It’s a long and winding road for the jobless – at least in the US. The latest monthly employment figures came out today (Friday 6 August) and it was not good news for those without a job. The number of available jobs slumped by 131,000 in July.
Much of this loss was due to the end of temporary jobs provided to do with the ten-year population census that is now over. But even so, federal and government full-time jobs fell by nearly 50,000, the first time employment in the public sector has fallen for some time. The spending cuts in public services like schools, transport and cleaning, taking place across the nation as state government try to balance their books, is beginning to bite.
The private sector has not stepped up to the plate to replace lost jobs in the public sector. Private sector jobs employment rose 71,000, much less than expected and much less than necessary to begin to reduce the unemployment rate of 9.5%. To do that, over 200,000 new jobs must be created every month.
About 14.6 million Americans remain unemployed. And of these, 45.5% , or 6.8 million, have been out of work for 27 weeks or more. The ranks of these long-term unemployed remain at a post-Depression record. There are now 7.9 million more Americans out of work than when the recession began in December 2007. And roughly 15 million more are underemployed or have dropped out of the labor force — and thus the statistical calculations.
What’s worse is how slow the recovery in jobs has been after the Great Recession. Ten months after the end of the 1981 recession, 87% of the 2.8 million jobs lost in that slump had been replaced. So far in this recovery, ten months on, only 4.8% of the 8 million jobs lost have been replaced.
The recovery in corporate profits is by no means so weak. As earnings results have flooded in over the past few weeks, the average annual rise in profits has been 35% and big businesses have recovered almost 90% of what they lost during the recession. It is the reserve army of labour, as Marx called the unemployed, who are paying for this profit boost as capitalist firms cut back on the costs of production (labour and machinery) in order to raise the rate of profit, in the classic (Marxist) way out of a capitalist slump.
American corporations are beginning to increase fixed investment a little in order to raise production, but there is still a huge level of over-capacity in most industries. The utilisation of available machinery and labour in US industry remains near 50-year lows.
This will discourage corporations to take on more staff or increase investment.
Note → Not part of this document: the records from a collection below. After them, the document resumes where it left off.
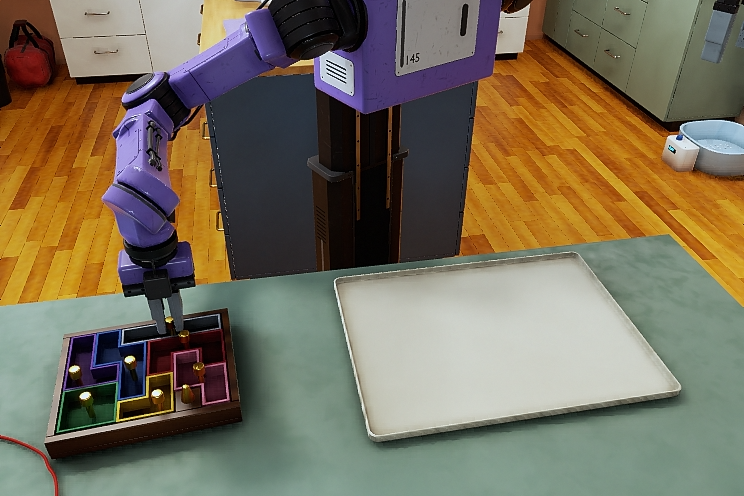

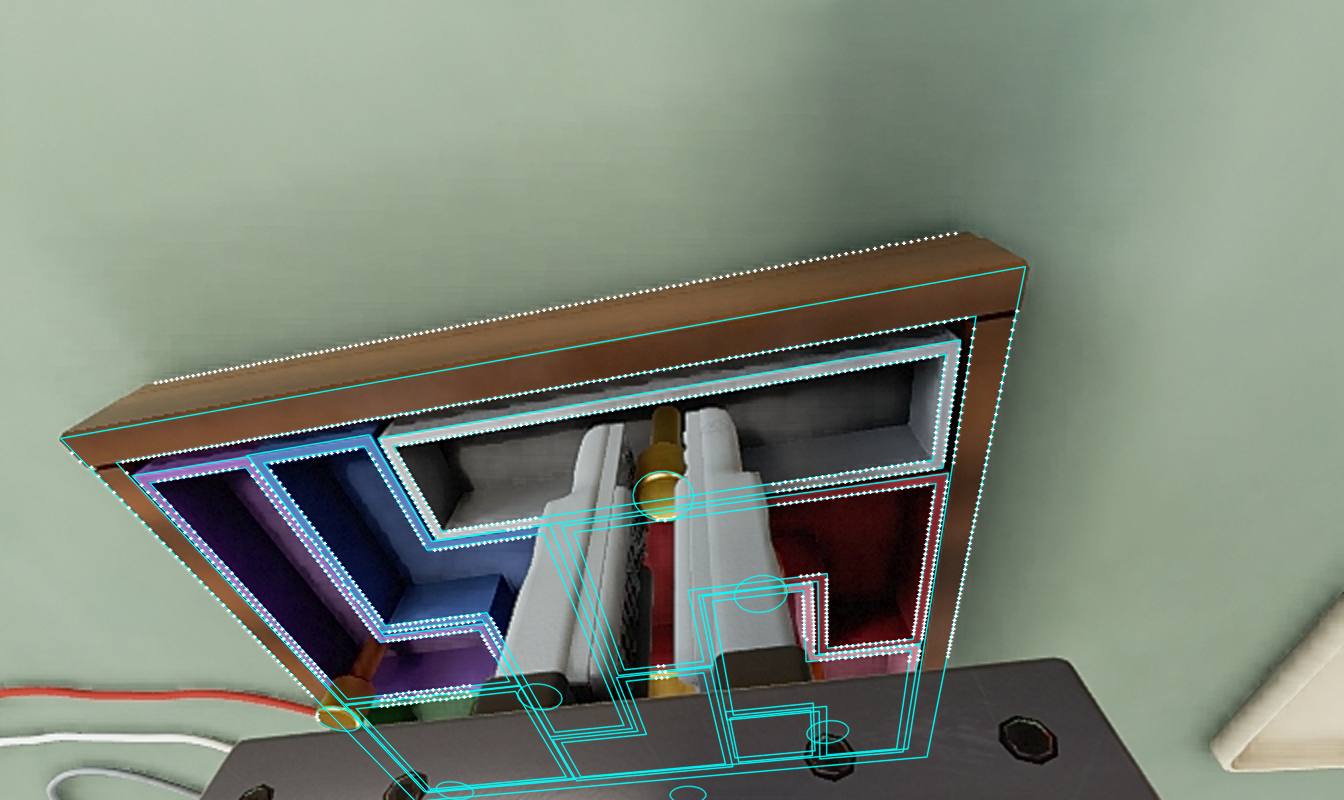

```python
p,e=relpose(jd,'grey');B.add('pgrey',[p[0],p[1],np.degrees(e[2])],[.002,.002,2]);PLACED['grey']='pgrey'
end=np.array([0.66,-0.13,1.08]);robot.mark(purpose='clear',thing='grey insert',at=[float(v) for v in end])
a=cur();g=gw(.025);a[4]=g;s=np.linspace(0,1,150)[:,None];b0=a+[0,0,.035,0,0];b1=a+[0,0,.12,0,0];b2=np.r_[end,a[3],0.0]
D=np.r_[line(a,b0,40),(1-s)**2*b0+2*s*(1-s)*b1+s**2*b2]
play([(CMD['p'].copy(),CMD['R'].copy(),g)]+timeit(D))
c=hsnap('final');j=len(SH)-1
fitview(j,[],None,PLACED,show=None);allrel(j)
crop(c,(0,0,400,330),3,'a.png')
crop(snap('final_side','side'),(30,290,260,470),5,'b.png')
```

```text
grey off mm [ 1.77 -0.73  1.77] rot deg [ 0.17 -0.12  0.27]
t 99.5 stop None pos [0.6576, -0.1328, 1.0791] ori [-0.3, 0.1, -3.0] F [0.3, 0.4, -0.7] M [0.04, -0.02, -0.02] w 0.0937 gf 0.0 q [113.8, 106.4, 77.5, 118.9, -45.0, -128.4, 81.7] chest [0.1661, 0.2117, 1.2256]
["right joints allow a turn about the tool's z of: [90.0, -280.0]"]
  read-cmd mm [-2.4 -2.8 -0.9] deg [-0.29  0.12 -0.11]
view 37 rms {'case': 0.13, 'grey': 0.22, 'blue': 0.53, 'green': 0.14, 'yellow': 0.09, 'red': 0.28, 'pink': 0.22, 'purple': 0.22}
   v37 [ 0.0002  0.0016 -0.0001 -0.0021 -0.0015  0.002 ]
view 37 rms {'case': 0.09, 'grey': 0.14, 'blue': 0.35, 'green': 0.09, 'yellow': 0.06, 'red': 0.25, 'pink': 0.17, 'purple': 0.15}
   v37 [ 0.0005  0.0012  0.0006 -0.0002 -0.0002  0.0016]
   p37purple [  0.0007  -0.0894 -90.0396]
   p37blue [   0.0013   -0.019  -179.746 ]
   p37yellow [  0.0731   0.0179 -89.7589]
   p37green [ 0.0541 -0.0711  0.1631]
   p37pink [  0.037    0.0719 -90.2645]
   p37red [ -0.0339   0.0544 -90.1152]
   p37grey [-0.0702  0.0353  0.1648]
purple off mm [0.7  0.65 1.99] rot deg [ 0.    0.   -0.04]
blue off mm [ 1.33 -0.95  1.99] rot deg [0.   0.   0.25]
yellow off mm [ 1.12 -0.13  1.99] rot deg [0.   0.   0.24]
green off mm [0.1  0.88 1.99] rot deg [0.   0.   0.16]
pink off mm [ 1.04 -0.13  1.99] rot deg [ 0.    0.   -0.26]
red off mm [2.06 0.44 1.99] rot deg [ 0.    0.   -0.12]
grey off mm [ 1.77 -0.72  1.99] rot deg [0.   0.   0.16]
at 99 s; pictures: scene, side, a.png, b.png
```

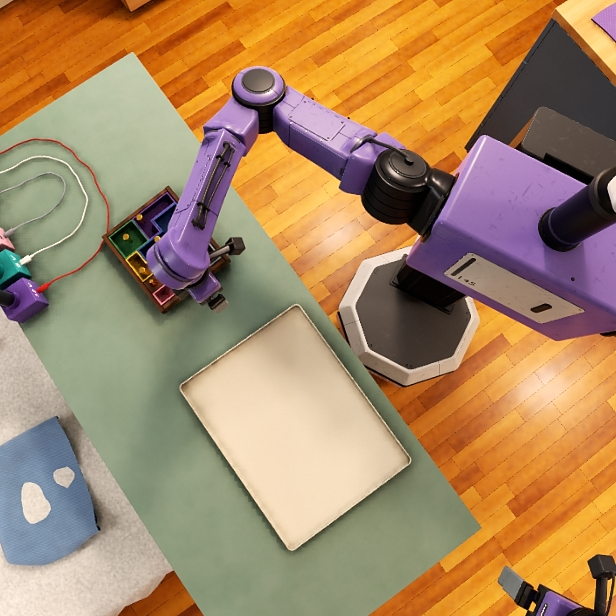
That means a slow recovery from the Great Recession.
Contrary to the consensus view up to now, there will be no V-shaped economic recovery. On the contrary, the consensus is switching to the opposite view that there could be a ‘double-dip’ i.e. a new slump. I stick to my view that US capitalism is likely to have a ‘square-root’ recovery. There has been a bounce back from the depths of the Great Recession, driven by government spending, cheap or zero-cost finance for the biggest companies, but above all by huge cuts in corporate costs by laying off labour and closing down capacity (liquidating bust firms or taking them over).
Corporate profitability has been driven up and so has the mass of profits. But the heavy weight of ‘excess capital’ still in the economy will keep investment growth and the creation of new jobs weak. So US economic growth will be well below average and flatlining. US capitalism will need another slump down the road to clear away this ‘excess capacity’.